Background information
- Born: Heidi Kay Newfield October 4, 1970 (age 55)
- Origin: Healdsburg, California, United States
- Genres: Country
- Occupation: Singer-songwriter
- Instrument(s): Vocals, Harmonica, Guitar
- Years active: 1996–present
- Labels: Curb
- Formerly of: Trick Pony
- Website: heidinewfieldmusic.com

= Heidi Newfield =

American singer-songwriter

Heidi Kay Newfield (born October 4, 1970) is an American country music artist. She was lead singer, rhythm guitarist and harmonica player for the group Trick Pony, alongside Keith Burns and Ira Dean from 1996 until 2006, when she left in pursuit of a solo career. Newfield has begun her solo career on Curb Records, debuting in 2008 with the single, "Johnny & June." This song, which peaked at No. 11 on the Hot Country Songs charts, is the first release from her solo debut album, What Am I Waiting For, which has produced a second Top 30 country hit, "Cry Cry ('Til the Sun Shines)."

==Biography==
Newfield was born in Healdsburg, California. By age 13, she had decided to pursue a career in country music. In 1996, she joined Keith Burns and Ira Dean to form the group Trick Pony. Newfield recorded three albums as a member of Trick Pony: Trick Pony (2001), On a Mission (2003) and R.I.D.E. (2005). These albums accounted for eight singles on the Billboard country charts, including the group's highest peaking, the No. 4 "On a Night like This," from 2001. Newfield sang lead vocals on most of the group's songs, including every single except "Just What I Do." She also played rhythm guitar and harmonica and co-wrote several songs on each album. Newfield announced her departure from Trick Pony in 2006.

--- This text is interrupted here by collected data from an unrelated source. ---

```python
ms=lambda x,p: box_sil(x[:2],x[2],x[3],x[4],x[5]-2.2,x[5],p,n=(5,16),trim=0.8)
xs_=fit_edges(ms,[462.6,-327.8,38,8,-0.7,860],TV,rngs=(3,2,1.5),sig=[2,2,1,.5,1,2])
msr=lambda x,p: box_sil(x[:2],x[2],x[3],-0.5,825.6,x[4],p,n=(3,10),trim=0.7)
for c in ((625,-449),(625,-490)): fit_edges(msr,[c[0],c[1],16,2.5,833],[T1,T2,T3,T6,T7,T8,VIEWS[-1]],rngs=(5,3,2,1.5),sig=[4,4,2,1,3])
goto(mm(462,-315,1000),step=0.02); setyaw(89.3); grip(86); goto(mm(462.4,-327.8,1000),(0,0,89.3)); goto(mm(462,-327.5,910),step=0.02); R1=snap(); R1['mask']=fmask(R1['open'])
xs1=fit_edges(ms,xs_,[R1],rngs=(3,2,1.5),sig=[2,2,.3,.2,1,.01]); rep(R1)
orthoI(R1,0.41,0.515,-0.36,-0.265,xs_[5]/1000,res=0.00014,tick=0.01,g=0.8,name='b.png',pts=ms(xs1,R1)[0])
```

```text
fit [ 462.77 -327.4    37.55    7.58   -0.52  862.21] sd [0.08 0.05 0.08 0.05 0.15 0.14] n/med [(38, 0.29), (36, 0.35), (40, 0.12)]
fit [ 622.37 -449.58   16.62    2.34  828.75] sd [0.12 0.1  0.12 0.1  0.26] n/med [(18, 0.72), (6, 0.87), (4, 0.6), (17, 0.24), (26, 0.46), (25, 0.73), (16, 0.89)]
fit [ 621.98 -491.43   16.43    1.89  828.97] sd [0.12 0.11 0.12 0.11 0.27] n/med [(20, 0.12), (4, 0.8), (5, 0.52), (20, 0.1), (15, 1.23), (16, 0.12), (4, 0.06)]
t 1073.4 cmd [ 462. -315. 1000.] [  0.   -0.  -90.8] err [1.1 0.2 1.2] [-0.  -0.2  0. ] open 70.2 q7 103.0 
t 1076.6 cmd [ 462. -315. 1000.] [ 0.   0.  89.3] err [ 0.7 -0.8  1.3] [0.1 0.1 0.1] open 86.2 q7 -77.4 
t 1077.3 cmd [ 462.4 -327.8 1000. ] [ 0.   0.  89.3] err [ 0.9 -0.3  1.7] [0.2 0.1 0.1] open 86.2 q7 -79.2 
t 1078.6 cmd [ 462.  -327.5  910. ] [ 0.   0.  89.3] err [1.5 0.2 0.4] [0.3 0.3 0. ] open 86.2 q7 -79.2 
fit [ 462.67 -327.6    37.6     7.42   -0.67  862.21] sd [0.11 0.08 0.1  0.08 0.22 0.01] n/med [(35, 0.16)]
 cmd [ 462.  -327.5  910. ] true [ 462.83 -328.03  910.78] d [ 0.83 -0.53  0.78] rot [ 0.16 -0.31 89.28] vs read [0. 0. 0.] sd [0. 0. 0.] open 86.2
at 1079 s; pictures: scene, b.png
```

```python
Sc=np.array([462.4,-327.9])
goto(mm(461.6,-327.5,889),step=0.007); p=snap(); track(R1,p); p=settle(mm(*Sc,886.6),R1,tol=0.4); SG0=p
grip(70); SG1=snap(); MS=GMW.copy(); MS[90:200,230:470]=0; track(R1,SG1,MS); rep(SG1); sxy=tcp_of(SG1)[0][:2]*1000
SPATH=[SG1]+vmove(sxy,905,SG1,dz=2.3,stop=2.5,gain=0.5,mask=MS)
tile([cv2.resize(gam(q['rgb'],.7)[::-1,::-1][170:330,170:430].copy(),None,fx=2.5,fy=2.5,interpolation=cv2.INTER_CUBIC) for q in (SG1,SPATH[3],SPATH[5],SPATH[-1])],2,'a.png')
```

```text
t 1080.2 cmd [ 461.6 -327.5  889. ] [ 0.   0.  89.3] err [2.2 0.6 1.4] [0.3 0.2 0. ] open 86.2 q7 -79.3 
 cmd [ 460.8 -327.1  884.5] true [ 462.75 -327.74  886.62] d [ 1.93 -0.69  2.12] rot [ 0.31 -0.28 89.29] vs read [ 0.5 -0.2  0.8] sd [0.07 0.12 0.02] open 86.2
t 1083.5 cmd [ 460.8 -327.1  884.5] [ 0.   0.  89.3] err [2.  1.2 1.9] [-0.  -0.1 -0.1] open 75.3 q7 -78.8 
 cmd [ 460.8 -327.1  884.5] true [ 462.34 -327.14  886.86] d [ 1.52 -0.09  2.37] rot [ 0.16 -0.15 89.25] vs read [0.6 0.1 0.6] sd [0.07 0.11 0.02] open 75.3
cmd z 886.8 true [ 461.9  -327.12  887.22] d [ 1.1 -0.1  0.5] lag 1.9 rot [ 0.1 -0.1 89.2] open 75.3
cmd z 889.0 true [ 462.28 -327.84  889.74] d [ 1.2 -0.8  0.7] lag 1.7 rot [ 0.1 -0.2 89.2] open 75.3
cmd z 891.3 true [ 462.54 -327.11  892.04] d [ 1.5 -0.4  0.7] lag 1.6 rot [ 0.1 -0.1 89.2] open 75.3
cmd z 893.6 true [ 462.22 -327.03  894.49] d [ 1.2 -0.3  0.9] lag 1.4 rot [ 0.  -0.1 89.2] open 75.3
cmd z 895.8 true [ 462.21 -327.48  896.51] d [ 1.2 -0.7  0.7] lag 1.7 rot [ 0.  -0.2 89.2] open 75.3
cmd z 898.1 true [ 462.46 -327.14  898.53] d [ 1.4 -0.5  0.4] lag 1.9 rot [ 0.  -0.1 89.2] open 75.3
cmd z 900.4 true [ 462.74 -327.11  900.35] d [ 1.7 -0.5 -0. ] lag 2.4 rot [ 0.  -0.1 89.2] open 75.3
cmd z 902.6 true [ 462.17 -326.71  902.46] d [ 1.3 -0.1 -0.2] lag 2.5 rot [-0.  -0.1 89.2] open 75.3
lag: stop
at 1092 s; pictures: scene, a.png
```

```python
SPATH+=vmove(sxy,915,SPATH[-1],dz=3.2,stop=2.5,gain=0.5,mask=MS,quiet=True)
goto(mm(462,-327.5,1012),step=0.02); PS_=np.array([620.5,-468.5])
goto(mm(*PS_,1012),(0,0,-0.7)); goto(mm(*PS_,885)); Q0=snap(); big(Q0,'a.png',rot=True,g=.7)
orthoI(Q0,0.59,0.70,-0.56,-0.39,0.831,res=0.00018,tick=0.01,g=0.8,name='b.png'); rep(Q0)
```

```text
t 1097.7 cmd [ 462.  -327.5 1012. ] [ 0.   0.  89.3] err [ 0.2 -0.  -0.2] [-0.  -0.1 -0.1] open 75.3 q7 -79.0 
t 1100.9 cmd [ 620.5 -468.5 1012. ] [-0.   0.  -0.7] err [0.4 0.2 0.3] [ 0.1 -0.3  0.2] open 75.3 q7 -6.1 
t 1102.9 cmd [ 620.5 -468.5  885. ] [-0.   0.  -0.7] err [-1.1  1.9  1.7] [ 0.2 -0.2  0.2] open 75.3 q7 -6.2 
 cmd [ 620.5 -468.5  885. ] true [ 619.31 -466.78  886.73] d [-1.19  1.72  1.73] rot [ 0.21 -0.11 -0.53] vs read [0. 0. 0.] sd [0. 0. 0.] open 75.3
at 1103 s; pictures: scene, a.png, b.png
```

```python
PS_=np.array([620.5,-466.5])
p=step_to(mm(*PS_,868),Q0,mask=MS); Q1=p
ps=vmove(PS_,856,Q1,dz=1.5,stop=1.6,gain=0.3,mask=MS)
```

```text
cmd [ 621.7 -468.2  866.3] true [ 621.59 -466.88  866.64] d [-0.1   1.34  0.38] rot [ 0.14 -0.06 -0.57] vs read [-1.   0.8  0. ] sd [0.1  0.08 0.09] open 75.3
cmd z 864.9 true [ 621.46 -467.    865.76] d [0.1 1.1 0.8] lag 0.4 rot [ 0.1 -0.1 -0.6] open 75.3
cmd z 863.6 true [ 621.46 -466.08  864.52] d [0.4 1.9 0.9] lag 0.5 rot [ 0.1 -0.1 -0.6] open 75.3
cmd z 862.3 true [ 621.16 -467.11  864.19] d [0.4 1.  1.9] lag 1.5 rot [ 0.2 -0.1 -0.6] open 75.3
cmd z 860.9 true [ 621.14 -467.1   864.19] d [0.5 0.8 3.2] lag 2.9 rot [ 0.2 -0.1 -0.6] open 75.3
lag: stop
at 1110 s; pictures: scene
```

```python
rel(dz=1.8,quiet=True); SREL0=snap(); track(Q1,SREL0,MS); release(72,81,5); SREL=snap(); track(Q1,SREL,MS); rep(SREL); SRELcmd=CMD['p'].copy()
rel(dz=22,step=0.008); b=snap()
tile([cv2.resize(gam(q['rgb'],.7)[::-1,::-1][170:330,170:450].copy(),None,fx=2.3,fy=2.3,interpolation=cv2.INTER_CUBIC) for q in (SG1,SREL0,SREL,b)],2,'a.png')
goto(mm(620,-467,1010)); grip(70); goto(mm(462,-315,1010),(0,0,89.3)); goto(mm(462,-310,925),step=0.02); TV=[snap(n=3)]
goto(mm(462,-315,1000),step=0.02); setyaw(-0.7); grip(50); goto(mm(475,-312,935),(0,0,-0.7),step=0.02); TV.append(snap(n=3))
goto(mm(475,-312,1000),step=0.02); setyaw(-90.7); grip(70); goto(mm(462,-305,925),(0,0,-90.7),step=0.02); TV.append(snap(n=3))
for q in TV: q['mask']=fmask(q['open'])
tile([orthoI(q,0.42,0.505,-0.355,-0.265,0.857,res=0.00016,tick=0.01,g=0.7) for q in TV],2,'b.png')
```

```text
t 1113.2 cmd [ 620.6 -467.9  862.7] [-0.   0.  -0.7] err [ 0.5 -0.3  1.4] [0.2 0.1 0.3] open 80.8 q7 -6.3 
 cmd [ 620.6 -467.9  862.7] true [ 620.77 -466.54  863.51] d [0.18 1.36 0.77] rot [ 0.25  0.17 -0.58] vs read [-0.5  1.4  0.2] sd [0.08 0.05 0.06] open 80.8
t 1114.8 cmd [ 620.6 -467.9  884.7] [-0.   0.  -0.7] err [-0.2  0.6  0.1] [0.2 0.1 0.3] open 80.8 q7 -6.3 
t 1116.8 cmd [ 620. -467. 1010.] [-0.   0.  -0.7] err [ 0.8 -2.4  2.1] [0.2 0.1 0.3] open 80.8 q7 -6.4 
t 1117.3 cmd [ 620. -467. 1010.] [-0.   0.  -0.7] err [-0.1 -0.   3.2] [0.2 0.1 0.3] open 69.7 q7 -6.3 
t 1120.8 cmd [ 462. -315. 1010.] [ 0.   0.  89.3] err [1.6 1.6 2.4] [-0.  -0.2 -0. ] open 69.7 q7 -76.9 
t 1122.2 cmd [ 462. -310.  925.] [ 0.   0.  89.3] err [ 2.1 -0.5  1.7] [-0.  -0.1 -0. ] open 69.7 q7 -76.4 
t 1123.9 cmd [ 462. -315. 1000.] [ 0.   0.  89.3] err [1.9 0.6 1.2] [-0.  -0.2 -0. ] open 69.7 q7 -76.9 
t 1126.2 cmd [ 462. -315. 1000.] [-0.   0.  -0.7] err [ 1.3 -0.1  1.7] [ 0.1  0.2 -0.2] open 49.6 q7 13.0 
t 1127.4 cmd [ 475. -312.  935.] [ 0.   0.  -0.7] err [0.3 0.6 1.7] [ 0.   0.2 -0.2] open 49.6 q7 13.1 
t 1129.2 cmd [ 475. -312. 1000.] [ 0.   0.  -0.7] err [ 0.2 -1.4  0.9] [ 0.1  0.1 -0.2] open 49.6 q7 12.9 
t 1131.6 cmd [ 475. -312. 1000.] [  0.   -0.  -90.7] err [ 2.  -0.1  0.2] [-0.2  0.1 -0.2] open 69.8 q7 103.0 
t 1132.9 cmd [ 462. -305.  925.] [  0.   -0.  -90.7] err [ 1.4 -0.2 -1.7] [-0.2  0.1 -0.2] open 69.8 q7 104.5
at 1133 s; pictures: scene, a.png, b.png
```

Newfield's first work outside of Trick Pony was as a guest vocalist on Cledus T. Judd's cover of the Ray Stevens song "Gitarzan", featured on Judd's 2007 album Boogity, Boogity - A Tribute to the Comedic Genius of Ray Stevens. Later that same year, Newfield began working with record producer Tony Brown to record her solo album for Curb Records, the same label to which Trick Pony was signed from 2004 to 2008. Her debut single, "Johnny & June," entered the country charts in early 2008, followed by the release of her debut album What Am I Waiting For in August of that year. "Johnny & June" peaked at number 11 on the country charts, in late September 2008, and was followed a month later by "Cry Cry ('Til the Sun Shines)". This song, originally recorded by Martina McBride on her album Waking Up Laughing, peaked at 29 in early 2009. The title track was released as the album's third single on May 4, 2009, and reached 57.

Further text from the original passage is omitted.